Pochi giorni fa ho partecipato ad una vera e propria riunione di pendolari anonimi. Durante una pausa caffè in ufficio ci siamo ritrovati nella stanza, in circolo e in piedi uno accanto all’altro. In maniera molto spontanea, ognuno ha raccontato la sua storia. Esperienze diverse e comuni, vissute sulle tratte Livorno-Firenze-Livorno, Prato-Firenze-Prato e Bologna-Firenze-Bologna.

Sono stati cinque minuti di sfogo e di matte risate! Ce n’era per tutti. Passeggeri che sull’alta velocità si preparano a scendere un quarto d’ora prima dell’arrivo, dando fastidio agli esperti pendolari che sanno esattamente quando alzarsi. Le peripezie degli abbonati sull’alta velocità che a fatica riescono a trovare un posto libero in mezzo a tanti posti prenotati. Viaggiatori con valigia al seguito che si lamentano perchè non c’è sufficiente spazio per i bagagli. Persone a Bologna che hanno preso il treno delle 8:18 convinte che sia quello delle 8:38 solo perchè passa sullo stesso binario e che quando glielo fai notare ti rispondono “eh mavalà, è quello dei 38”!

Ma la top 3, sulla quale ci siamo morti dalle risate è stata:

1). Due colleghi hanno preso il treno per Bologna e passavano da una carrozza alla ricerca di due posti liberi. Entrano in una carrozza e trovano una gita di studenti adolescenti che rientra a casa. Un po’ l’età, un po’ le lunghe camminate che avranno fatto, fatto sta che in quella carrozza non si respirava dalla puzza. I due colleghi si guardano e passano decisamente oltre! Mentre lo raccontavano, con quel bell’accento bolognese, abbiamo rivisto il terrore nei loro occhi.

2). Sempre i due malcapitati sulla linea Firenze-Bologna avanzano da una carrozza all’altra nella speranza di sedersi. Improvvisamente si imbattono in una donna ferma, immobile, a metà carrozza con lo sguardo fisso nel vuoto. La scena di uno che mima lei e dell’altro che le dice tutto quello che le avrebbe voluto dire è stata fantastica! Esorcizzazione dello stress allo stato puro.

3). Ultimo, ma non certo per importanza è il ragazzo che è capitato di incontrare a me pochi giorni fa. Sale a Pisa e chiede degli spiccioli che gli mancano per comprare il biglietto: “scusate, mi mancano 1,5€ per fare il biglietto, avreste mica anche 1€?”. Mito, genio assoluto! Chiede l’elemosina con tanto di offerta al ribasso.

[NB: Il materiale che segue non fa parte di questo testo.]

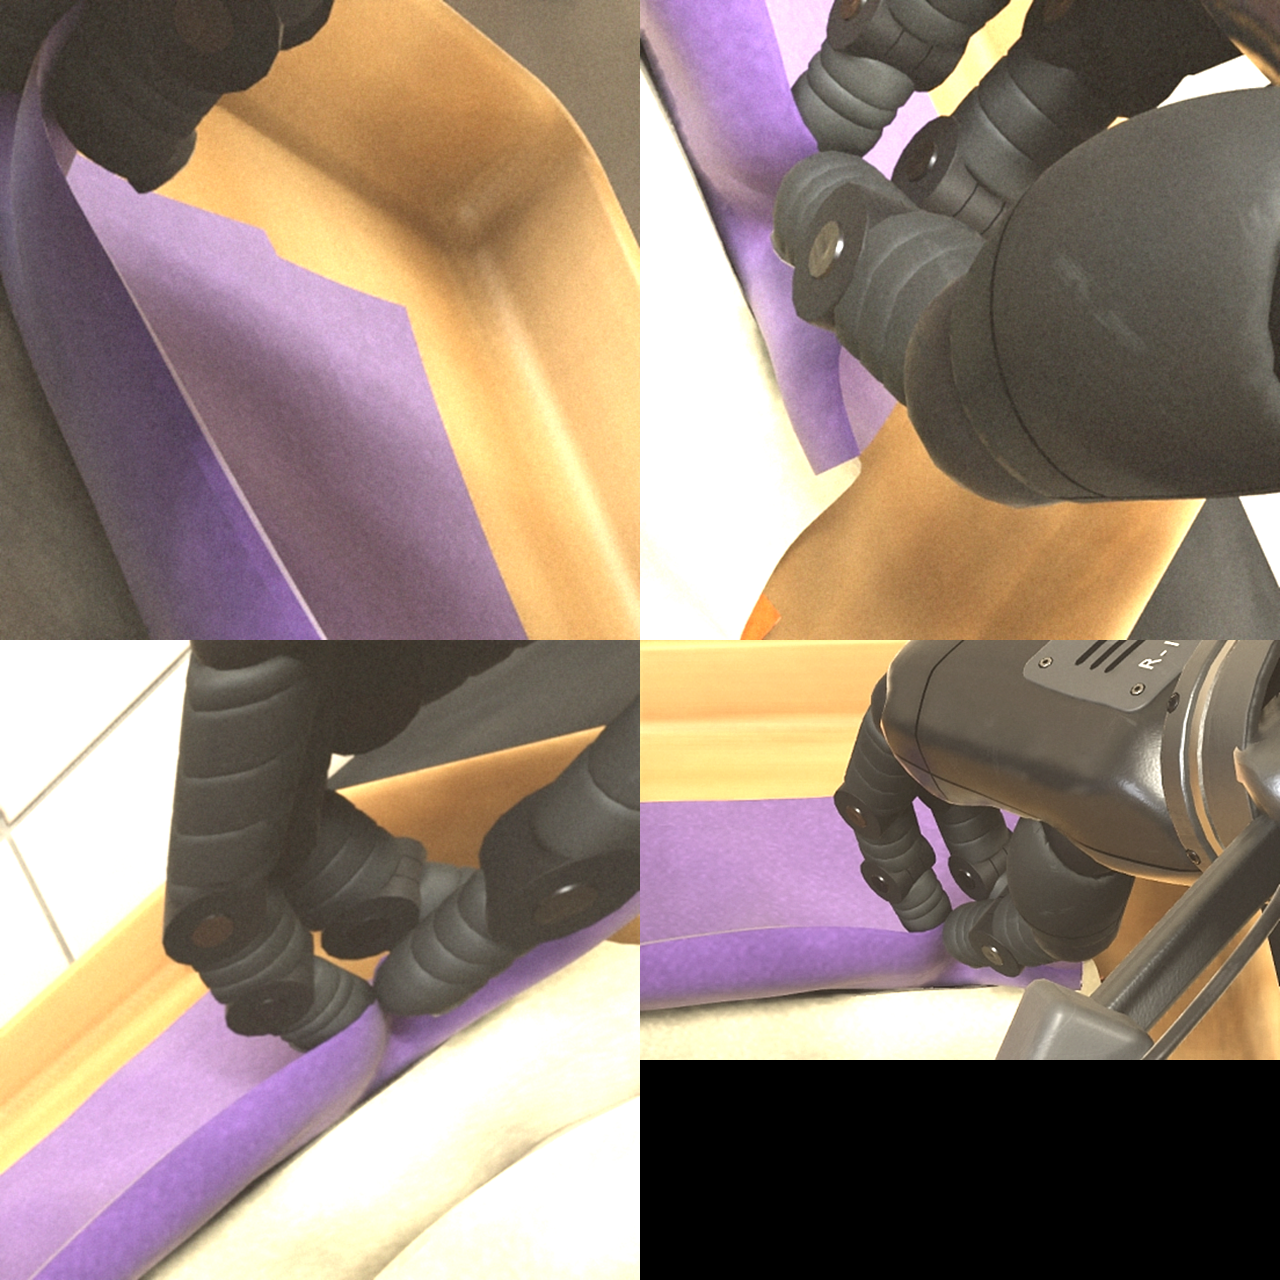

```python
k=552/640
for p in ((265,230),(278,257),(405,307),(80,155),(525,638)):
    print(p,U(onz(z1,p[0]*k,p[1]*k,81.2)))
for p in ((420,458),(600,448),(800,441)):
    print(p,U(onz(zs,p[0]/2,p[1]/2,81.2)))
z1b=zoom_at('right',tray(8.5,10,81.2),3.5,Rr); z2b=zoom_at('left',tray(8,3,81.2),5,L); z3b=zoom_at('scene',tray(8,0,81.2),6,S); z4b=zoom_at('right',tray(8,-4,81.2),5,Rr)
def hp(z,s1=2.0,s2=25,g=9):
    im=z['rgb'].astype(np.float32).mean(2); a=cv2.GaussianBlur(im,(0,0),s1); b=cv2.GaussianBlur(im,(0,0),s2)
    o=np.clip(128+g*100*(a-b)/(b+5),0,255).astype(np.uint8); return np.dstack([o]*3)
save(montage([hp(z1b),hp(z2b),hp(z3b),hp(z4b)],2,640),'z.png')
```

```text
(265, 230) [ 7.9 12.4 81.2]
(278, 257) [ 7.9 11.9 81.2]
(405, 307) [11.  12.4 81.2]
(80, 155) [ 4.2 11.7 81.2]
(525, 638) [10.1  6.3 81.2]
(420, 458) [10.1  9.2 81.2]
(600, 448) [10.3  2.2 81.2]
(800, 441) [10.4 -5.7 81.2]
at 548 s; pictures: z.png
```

Finita la pausa ci siamo sentiti un po’ rigenerati, meno stressati e soprattutto divertiti. Meno male che ogni tanto la vita da pendolare ti regala questi momenti di puro divertimento! La seconda seduta non c’è ancora stata, ma credo ci sarà presto. Anche perchè ha divertito molto anche i colleghi non pendolari!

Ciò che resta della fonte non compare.